Parlando in generale credo si possa notare l’aprirsi di uno spazio nuovo per i leaders politici dell’Italia di domani. Se fino al 4 marzo la competizione era tra chi le raccontava più grosse nei talk show televisivi, forse oggi si sta aprendo una potenzialità di investitura che non passa attraverso i media ma proviene direttamente dal “popolo” e costringe i media ad inseguire.

Se la Lega al Nord continuerà con questo trend, e le elezioni di autunno in Trentino ne saranno la verifica, appare evidente che il M5S dovrà trovare le sue contro misure al sud. E comunque ambedue, se ritengono che in gioco è l’egemonia sull’intero stato italiano, dovranno farsi concorrenza lavorando su questo modello di rapporto tra leadership e “popolo”.

La questione della ricaduta in termini di trasformazione dello stato e della democrazia liberale non è una novità. Ma, in genere c’è un leader autoritario e carismatico che, con il consenso del popolo, si impadronisce del sistema politico istituzionale contro l’incapacità decisionale di una stanca democrazia rappresentativa. Si può così arrivare a forme implicite o esplicite di fascismo, o semplicemente di autoritarismo corroborato da consenso popolare. E’ quello che attualmente capita in molte realtà europee ed extra europee.

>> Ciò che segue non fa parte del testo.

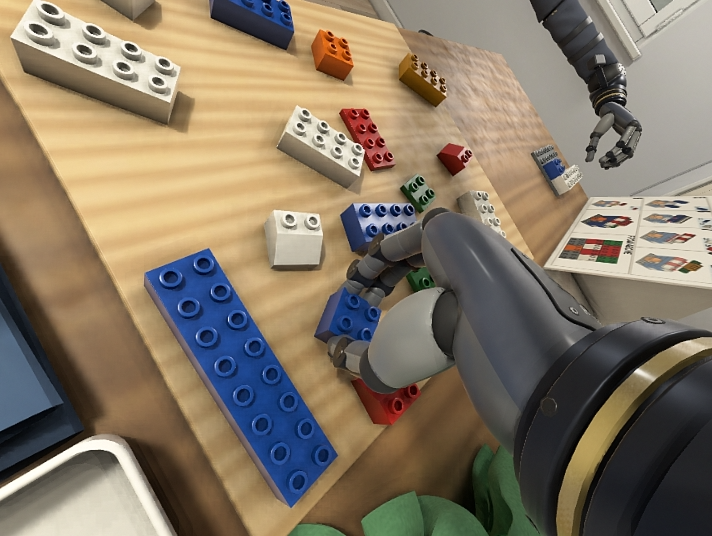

I contendenti però in Italia sono due e grosso modo potranno essere pesati in maniera analoga. Fintanto che il loro compito era quello di combattere il PD e il comando dell’UE, tutto facile, ma adesso si cambia poiché lo scontro diventa tra loro per la conquista dei territori.

Forse esagero ma pare di potermi ricollegare ad una specie di “guerra civile” spagnola nella contesa delle diverse “regioni”. Prevedibilmente una guerra civile di questo tipo può essere combattuta anche senza armi, ma i suoi effetti devastanti non potranno mancare. Quando la paura, il rancore e la vendetta cominciano a guidare le nostre azioni politiche, il pericolo è in agguato.

Nell’immediato per quanto riguarda il F-VG non succederà nulla perché di galli nel pollaio ce ne è solo uno ed anche perché la gioiosa macchina da guerra che ha vinto le elezioni sembra godere di un consenso sociale radicato. Ma le nubi all’orizzonte non mancano. Se le esternazioni di Salvini a Redipuglia sulla difesa dei sacri confini della patria hanno fatto sorridere anche i leghisti locali, in questi giorni nella contesa per il ballottaggio al Comune di Udine il candidato della Lega Fontanini, perdendo ogni bussola politica, non manca di chiedere il consenso ed a trattare pubblicamente con forze dichiaratamente osannanti al fascismo.

Si tratta di qualcosa che il centro destra italiano non può permettersi. Berlusconi il 25 aprile scorso ha voluto festeggiare la liberazione recandosi a Porzus in una cerimonia di commemorazione dei partigiani osovani uccisi da formazioni GAP comuniste. Ma da lì a schierarsi con Casa Pound ce ne vuole.

Per i cittadini del Friuli Venezia Giulia è arrivato il momento di accorgersi che dai percorsi “evolutivi” del sistema stato nazione Italia non c’è molto da attendersi e che nelle reti e culture dei nostri territori ci sono elementi preziosi per la costruzione di un’autonomia politica capace di innescare percorsi di autogoverno e di democrazia. Aperti al confronto con il mondo ma non succubi.

Il “governatore” veneto Zaia ha usato una straordinaria metafora per commentare queste elezioni regionali: “il Friuli – Venezia Giulia è uscito dal Medioevo per imboccare la strada del Rinascimento”. Peccato che il Friuli ricordi l’uscita dal Medioevo proprio come il momento della conquista e della dominazione veneta. Che stia per ripetersi?